俺は庭での事を思い出して、部屋で呆然としていた。頭が熱病にかかってしまった様に霞みがかってはっきりとしない。ただ、ずっとあの光景が頭の中で繰り返される。美しいご主人様の手が俺のものに触れて、あの色付いた艶やかな唇に俺のものが…

「うわぁぁ!」

俺は頭を抱えて体を丸めた。違和感を覚えて下を見ると、俺のそこは反応してズボンを押し上げていた。

「…嘘だろ?」

俺は自分の我慢の無さに泣きたくなった。庭でご主人様に触れて貰って、欲望を吐き出したはずの俺の高ぶりはご主人様の形の良い唇から、俺の精液がトロリと吐き出される様子を見てまた高ぶってしまったのだ。

その反応を目にしたご主人様は、悪戯に笑って俺の高ぶりを指先で突いた。また触れて貰えると期待した俺にご主人様は手を引きながらこう言ったのだ。

―――――続きは夜までお預け。

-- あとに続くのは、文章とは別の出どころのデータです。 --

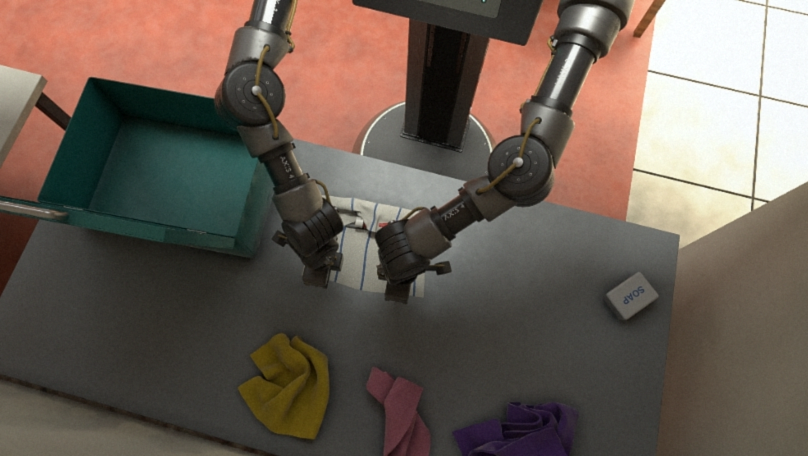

それまで自分でここに触れては駄目よ?

そう言われて、俺は高ぶったままに呆然と部屋に戻って来た。触りたい、触って熱を外に吐き出したい。でもご主人様の言うことを破るわけにはいかなかった。

その熱がやっと落ち着いたところだったのに、また勃起してしまうなんて何て事だろう。

それにしても…本当に気持ちが良かった。

ご主人様の口の中は温かく湿っていて、舌が一つの生き物のように俺のものに絡み付いて、ヌルヌルと擦り刺激した。それは自分で触れるのとは比べ物にならない程に心地よくて、癖になりそうだった。

口の中であんなに気持ち良かったのだから、ご主人様の中は一体どれだけ心地よいのだろう。ご主人様の中に俺のものを突き刺して、好きなだけ腰を振ることが出来たらどれだけ気持ちいいんだろう。

何て事を考えると、勿論俺の高ぶりは大人しくなんてなってくれなくて。

「あぁー、駄目だ駄目だ!考えるな俺っ!」

何とか考えずにいようとしても、あんなに刺激的で気持ちの良い事はなかなか頭から離れない。でもご主人様の命令だから触ってこの体内に渦巻く熱を取り除くことは出来ない。

「あぁ、苦しいです、ご主人様…」

ご主人様と呼ぶだけでジンと下腹部に震えが走る。

「ご主人様、ご主人様…」

俺は膝を擦り合わせた。そして荒い呼吸をつきながら目を閉じる。


早く夜になってくれ。


俺は絶え間無く続く欲望の波に、ご主人様を呼びながら早く夜が来る事を祈ったのだった。